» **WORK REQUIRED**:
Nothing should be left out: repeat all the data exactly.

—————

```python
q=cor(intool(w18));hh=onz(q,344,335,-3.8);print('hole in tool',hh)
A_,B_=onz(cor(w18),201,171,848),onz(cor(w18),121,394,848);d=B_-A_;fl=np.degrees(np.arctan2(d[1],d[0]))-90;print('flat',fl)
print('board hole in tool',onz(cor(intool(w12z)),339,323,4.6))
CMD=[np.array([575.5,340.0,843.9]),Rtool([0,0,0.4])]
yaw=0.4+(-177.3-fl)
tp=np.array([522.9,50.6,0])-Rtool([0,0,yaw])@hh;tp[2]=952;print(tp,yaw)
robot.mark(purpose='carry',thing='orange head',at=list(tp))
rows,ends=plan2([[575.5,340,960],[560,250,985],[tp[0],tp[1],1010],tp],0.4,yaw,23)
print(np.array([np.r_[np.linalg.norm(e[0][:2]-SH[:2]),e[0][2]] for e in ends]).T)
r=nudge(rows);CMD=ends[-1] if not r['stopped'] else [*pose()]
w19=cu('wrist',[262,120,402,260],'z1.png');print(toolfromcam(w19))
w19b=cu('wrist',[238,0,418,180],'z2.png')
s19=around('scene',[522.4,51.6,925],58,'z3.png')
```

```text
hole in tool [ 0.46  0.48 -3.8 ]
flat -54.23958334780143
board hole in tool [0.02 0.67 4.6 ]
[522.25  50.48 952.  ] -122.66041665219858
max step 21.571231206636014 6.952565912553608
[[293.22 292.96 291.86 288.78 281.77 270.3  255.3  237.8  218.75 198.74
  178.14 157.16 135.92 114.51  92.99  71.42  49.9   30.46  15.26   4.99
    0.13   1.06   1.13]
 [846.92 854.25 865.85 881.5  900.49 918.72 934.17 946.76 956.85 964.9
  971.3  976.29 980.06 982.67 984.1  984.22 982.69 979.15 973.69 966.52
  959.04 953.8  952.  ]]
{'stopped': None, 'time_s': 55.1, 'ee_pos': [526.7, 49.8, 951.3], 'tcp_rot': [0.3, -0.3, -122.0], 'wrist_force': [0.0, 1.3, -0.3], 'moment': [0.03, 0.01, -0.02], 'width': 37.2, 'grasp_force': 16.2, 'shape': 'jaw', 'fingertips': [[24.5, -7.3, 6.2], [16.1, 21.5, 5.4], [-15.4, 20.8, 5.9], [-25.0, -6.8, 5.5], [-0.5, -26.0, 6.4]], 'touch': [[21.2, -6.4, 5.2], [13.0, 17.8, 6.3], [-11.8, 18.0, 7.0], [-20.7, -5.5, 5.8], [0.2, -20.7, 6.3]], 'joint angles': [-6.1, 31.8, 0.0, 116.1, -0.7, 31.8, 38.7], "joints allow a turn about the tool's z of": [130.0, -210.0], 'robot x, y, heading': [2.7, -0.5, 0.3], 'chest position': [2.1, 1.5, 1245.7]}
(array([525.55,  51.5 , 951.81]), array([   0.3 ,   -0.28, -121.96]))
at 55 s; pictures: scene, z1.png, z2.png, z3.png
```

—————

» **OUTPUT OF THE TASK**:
```python
q=cor(intool(w18));hh=onz(q,344,335,-3.8);print('hole in tool',hh)
A_,B_=onz(cor(w18),201,171,848),onz(cor(w18),121,394,848);d=B_-A_;fl=np.degrees(np.arctan2(d[1],d[0]))-90;print('flat',fl)
print('board hole in tool',onz(cor(intool(w12z)),339,323,4.6))
CMD=[np.array([575.5,340.0,843.9]),Rtool([0,0,0.4])]
yaw=0.4+(-177.3-fl)
tp=np.array([522.9,50.6,0])-Rtool([0,0,yaw])@hh;tp[2]=952;print(tp,yaw)
robot.mark(purpose='carry',thing='orange head',at=list(tp))
rows,ends=plan2([[575.5,340,960],[560,250,985],[tp[0],tp[1],1010],tp],0.4,yaw,23)
print(np.array([np.r_[np.linalg.norm(e[0][:2]-SH[:2]),e[0][2]] for e in ends]).T)
r=nudge(rows);CMD=ends[-1] if not r['stopped'] else [*pose()]
w19=cu('wrist',[262,120,402,260],'z1.png');print(toolfromcam(w19))
w19b=cu('wrist',[238,0,418,180],'z2.png')
s19=around('scene',[522.4,51.6,925],58,'z3.png')
```

```text
hole in tool [ 0.46  0.48 -3.8 ]
flat -54.23958334780143
board hole in tool [0.02 0.67 4.6 ]
[522.25  50.48 952.  ] -122.66041665219858
max step 21.571231206636014 6.952565912553608
[[293.22 292.96 291.86 288.78 281.77 270.3  255.3  237.8  218.75 198.74
  178.14 157.16 135.92 114.51  92.99  71.42  49.9   30.46  15.26   4.99
    0.13   1.06   1.13]
 [846.92 854.25 865.85 881.5  900.49 918.72 934.17 946.76 956.85 964.9
  971.3  976.29 980.06 982.67 984.1  984.22 982.69 979.15 973.69 966.52
  959.04 953.8  952.  ]]
{'stopped': None, 'time_s': 55.1, 'ee_pos': [526.7, 49.8, 951.3], 'tcp_rot': [0.3, -0.3, -122.0], 'wrist_force': [0.0, 1.3, -0.3], 'moment': [0.03, 0.01, -0.02], 'width': 37.2, 'grasp_force': 16.2, 'shape': 'jaw', 'fingertips': [[24.5, -7.3, 6.2], [16.1, 21.5, 5.4], [-15.4, 20.8, 5.9], [-25.0, -6.8, 5.5], [-0.5, -26.0, 6.4]], 'touch': [[21.2, -6.4, 5.2], [13.0, 17.8, 6.3], [-11.8, 18.0, 7.0], [-20.7, -5.5, 5.8], [0.2, -20.7, 6.3]], 'joint angles': [-6.1, 31.8, 0.0, 116.1, -0.7, 31.8, 38.7], "joints allow a turn about the tool's z of": [130.0, -210.0], 'robot x, y, heading': [2.7, -0.5, 0.3], 'chest position': [2.1, 1.5, 1245.7]}
(array([525.55,  51.5 , 951.81]), array([   0.3 ,   -0.28, -121.96]))
at 55 s; pictures: scene, z1.png, z2.png, z3.png
```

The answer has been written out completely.